Я вцепляюсь в плечи Дюри. Он продолжает:

— Думая, что он в тяжелом состоянии, мы хотели скрыть от вас до конца третьего действия… Но сейчас вы уже можете спокойно играть дальше, с Лаци не случилось ничего страшного, впрочем, вот и его собственноручное послание.

Я выхватываю у Дюри из рук записку. Действительно почерк Лаци. Буквы такие же, как всегда, никаких искажений, в почерке не чувствуется никакой неуверенности. «Не сердись за этот небольшой несчастный случай, душой я с тобою и уже завтра вечером буду аплодировать тебе, моя единственная». Я знаю, что выгляжу идиоткой, но на глазах у заполненной народом сцены я целую письмо Лаци.

— Прочтите! — гремит голос колосников.

Я читаю письмо вслух. Все аплодируют.

2

Дюри обнимает меня за талию, и мы идем в уборную. Так вот почему все были такими мрачными, смущенными и торжественными, а я-то думала, что они во мне не уверены… Я пью свой лимонад.

— С Лаци действительно все в порядке?

— Абсолютно.

— А как это случилось?

— Он врезался в военный грузовик. Машина, как сказал Лаци, сплющилась, как цветок в гербарии, и перешла в область воспоминаний, а он оказался гораздо долговечнее машины.

Дюри не закрывает дверь уборной. Один за другим входят счастливые работники театра. Каждый говорит что-нибудь приятное или по крайней мере, проходя, кивает в дверь. На мгновение я вижу и скалящуюся физиономию Хаппера, ростовщика. Сейчас он одолжил бы мне хоть сто тысяч, да еще не под двадцать процентов, а всего лишь под пять.

Входит Утенок, то бишь художественный секретарь театра, и сообщает, что в буфете важничающие сплетники и прочие «свои люди» сообщили ему о счастливом исходе катастрофы. Сейчас уже вся публика знает.

— Грандиозный успех!

— Что? Что Лаци избежал опасности в катастрофе? — спрашиваю я раскрепощенно.

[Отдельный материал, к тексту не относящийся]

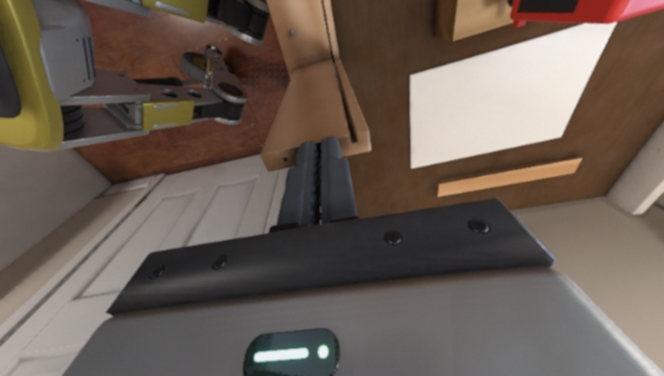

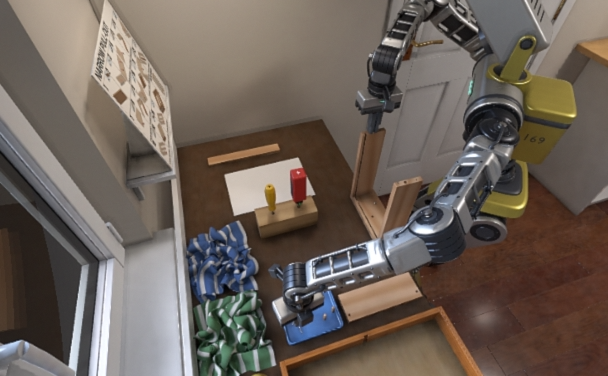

Всех просто распирает от счастья.

Я переодеваюсь за ширмой. Когда я стою в комбинации и провожу рукой по талии, мне приходит в голову новелла Дюри. Он сидит там, по другую сторону ширмы. Может быть, и он думает о том же. Но на этой ширме нет дыр и нет златокрылой птицы. Какая чепуха лезет мне в голову!

Звенит звонок. В репродукторе проскрипел голос выпускающего. Второе действие.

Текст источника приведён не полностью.